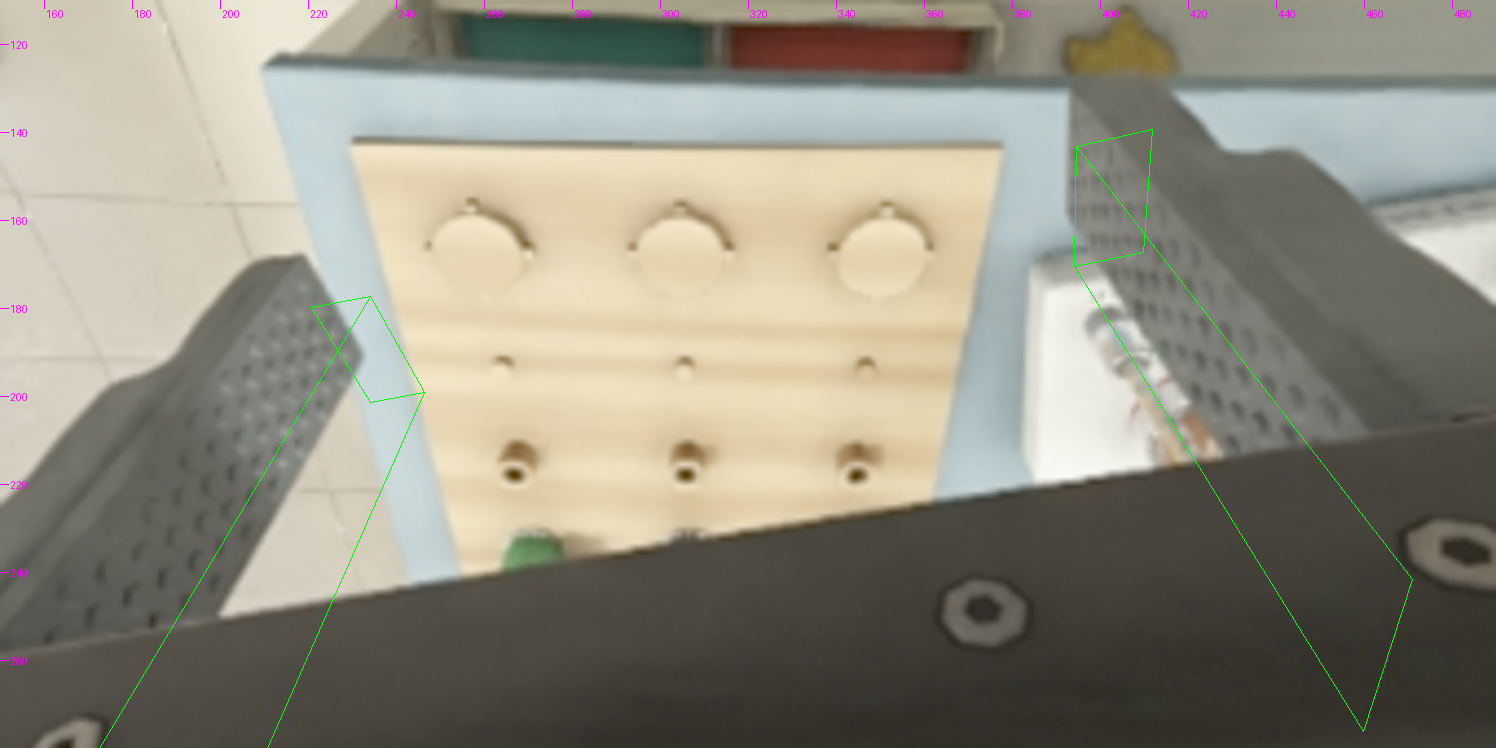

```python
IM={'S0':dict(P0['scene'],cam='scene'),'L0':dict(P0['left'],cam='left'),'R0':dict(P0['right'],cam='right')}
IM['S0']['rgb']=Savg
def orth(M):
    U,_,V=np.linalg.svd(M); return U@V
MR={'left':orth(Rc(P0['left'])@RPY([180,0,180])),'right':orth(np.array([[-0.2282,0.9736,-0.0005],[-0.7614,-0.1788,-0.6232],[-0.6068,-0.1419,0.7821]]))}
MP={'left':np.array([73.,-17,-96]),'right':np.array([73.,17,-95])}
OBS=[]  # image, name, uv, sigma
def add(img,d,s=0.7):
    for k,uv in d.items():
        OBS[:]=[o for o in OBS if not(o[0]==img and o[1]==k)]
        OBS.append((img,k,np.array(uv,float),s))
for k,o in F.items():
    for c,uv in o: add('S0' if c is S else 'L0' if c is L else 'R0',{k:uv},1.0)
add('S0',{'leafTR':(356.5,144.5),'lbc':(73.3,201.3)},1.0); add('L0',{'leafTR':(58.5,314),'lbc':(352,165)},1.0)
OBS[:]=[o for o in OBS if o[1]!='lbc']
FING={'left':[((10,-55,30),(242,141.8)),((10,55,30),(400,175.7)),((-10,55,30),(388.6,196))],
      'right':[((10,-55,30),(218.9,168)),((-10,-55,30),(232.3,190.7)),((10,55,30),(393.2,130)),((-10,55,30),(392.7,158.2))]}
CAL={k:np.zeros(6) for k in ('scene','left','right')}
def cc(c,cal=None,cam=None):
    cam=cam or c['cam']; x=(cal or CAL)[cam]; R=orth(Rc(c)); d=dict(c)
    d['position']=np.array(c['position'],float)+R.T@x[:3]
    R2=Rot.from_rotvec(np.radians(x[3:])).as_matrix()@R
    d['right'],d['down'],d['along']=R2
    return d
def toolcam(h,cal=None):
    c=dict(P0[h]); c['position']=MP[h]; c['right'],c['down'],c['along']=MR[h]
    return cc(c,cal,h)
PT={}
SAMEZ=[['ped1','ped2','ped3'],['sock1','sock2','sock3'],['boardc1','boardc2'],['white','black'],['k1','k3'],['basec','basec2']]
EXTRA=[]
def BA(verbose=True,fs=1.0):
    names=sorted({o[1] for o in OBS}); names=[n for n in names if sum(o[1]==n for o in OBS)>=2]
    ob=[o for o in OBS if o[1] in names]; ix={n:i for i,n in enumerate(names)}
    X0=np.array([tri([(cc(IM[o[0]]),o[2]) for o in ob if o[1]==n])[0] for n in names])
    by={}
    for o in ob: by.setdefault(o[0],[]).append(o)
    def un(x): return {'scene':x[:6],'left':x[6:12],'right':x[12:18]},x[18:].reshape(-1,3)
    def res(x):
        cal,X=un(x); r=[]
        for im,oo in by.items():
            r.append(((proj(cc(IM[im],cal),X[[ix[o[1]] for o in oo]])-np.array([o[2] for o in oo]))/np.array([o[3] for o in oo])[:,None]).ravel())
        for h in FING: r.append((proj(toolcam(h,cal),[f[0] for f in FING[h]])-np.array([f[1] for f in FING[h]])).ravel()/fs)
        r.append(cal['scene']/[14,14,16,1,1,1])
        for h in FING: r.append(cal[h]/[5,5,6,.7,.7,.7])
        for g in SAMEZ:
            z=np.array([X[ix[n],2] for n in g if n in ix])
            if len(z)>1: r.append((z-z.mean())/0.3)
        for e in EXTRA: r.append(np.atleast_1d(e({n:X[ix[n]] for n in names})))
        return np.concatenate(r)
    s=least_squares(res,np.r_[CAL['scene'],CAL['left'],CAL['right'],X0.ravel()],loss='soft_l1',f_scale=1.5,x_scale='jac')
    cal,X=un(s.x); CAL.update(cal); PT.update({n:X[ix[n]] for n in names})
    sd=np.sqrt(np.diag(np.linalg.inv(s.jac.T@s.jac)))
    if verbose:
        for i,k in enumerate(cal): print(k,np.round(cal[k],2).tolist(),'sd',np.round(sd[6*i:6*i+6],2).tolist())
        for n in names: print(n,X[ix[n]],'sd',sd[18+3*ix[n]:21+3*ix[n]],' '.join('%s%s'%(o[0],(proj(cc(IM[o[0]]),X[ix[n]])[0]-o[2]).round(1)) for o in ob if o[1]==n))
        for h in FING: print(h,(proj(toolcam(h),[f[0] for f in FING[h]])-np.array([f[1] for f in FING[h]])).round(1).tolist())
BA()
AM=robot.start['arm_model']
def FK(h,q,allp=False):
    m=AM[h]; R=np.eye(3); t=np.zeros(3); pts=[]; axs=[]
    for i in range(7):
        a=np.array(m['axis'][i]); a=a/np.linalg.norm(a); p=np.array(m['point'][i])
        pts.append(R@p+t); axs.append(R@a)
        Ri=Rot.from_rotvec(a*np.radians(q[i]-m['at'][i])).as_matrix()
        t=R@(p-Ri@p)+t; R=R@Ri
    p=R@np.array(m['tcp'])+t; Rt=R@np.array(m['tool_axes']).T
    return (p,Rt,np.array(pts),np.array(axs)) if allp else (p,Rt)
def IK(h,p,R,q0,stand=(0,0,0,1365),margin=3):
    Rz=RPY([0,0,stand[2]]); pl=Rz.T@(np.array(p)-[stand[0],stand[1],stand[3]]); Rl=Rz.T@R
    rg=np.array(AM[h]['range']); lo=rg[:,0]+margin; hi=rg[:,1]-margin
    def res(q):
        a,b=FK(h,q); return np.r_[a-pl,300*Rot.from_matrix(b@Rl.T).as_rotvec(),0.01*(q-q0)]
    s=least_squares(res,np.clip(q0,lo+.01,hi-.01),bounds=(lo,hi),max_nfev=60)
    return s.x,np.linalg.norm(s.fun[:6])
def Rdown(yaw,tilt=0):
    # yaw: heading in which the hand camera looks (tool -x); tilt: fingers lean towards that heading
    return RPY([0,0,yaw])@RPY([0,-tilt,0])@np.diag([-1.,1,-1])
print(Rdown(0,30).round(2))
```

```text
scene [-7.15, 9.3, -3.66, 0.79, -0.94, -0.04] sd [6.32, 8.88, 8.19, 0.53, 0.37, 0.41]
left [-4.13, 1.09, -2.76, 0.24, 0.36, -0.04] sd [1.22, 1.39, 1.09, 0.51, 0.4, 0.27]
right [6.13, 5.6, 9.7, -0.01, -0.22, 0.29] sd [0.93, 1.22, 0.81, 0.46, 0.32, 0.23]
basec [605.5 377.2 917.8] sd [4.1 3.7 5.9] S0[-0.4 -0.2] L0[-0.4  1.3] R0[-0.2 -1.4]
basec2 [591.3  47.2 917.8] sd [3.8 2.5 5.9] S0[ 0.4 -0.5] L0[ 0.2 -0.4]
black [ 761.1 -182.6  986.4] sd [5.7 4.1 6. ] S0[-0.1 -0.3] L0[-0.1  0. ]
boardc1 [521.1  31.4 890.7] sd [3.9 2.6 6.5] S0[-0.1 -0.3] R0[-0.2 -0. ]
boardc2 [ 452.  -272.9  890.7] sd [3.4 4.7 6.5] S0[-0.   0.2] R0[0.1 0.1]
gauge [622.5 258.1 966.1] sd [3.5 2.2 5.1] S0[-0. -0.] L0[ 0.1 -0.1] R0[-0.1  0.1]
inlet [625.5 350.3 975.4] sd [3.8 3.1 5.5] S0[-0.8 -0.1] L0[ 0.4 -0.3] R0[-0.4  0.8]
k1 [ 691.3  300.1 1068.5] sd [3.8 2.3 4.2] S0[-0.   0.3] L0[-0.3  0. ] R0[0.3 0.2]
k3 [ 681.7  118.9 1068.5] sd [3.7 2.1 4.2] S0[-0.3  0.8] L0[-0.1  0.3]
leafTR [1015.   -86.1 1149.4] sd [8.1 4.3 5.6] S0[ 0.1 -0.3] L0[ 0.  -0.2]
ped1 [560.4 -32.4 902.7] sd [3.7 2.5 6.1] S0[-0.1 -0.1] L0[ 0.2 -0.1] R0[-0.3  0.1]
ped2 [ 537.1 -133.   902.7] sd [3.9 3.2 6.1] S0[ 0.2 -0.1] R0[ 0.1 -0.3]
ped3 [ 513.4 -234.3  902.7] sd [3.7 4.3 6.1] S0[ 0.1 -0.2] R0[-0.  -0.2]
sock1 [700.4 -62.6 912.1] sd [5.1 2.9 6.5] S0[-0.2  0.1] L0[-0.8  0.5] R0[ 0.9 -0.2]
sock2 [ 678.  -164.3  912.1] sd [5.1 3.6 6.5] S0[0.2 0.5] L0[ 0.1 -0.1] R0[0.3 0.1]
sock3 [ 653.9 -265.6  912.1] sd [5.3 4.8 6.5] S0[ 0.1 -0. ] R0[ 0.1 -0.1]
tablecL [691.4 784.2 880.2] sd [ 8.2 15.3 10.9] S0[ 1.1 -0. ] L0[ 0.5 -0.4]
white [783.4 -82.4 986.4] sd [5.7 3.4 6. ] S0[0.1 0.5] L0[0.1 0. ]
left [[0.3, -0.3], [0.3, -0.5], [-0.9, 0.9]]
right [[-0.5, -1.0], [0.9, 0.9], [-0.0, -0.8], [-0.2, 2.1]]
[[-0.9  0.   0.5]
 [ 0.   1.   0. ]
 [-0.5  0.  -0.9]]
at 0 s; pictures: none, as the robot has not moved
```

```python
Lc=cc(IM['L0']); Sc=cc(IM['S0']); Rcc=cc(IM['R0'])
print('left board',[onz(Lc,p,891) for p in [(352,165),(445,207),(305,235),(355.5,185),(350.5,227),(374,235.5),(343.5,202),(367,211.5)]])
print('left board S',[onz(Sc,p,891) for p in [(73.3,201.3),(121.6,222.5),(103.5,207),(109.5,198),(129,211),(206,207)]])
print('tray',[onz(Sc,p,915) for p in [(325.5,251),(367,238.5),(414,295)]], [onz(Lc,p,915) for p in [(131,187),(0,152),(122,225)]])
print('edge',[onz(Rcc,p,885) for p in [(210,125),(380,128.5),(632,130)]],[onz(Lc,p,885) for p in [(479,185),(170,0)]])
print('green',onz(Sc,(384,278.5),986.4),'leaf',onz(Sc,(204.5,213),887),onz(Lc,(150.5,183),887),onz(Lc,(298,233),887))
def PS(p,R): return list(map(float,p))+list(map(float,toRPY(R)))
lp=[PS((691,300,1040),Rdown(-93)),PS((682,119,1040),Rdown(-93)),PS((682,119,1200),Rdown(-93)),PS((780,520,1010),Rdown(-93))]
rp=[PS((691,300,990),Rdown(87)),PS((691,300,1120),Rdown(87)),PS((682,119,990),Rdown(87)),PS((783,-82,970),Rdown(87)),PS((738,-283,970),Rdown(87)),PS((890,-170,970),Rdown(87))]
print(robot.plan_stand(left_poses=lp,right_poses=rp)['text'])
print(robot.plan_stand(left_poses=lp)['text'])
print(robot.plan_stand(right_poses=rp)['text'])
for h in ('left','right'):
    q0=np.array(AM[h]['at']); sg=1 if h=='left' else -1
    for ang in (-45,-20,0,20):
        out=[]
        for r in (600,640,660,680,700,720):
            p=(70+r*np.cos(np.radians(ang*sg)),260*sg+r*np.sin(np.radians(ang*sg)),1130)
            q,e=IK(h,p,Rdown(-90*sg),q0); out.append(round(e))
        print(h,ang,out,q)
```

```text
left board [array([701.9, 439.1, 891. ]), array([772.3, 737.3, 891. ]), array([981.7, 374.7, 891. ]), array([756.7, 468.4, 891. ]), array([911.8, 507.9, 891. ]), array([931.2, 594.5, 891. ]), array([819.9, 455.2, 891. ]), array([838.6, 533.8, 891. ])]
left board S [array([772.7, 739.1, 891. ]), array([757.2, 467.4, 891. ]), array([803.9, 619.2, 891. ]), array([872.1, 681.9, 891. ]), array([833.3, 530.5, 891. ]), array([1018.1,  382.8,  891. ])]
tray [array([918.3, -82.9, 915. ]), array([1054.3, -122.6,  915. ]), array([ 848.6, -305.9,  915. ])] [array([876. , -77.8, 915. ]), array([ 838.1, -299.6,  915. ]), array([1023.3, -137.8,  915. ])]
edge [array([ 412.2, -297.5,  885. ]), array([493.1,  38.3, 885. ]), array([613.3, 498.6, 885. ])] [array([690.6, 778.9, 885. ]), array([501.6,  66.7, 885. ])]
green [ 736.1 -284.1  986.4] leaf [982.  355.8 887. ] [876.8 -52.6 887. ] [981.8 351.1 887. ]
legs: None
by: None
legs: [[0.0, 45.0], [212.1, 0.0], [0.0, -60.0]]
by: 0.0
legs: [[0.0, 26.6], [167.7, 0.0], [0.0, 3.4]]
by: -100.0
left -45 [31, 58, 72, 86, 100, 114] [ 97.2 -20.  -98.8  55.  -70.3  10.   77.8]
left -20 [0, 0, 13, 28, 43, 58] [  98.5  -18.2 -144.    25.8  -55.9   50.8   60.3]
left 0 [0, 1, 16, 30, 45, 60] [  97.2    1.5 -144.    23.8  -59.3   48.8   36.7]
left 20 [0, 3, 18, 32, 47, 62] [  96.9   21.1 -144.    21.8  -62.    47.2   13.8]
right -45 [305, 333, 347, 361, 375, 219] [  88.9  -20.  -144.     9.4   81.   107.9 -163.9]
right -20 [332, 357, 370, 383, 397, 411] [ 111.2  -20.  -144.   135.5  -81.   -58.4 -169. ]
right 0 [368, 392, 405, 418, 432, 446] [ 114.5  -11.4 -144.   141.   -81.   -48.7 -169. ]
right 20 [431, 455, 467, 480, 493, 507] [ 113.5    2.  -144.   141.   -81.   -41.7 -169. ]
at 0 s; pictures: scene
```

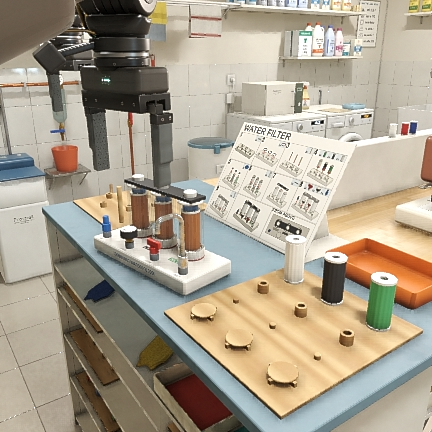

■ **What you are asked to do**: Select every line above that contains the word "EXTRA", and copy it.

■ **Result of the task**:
EXTRA=[]
        for e in EXTRA: r.append(np.atleast_1d(e({n:X[ix[n]] for n in names})))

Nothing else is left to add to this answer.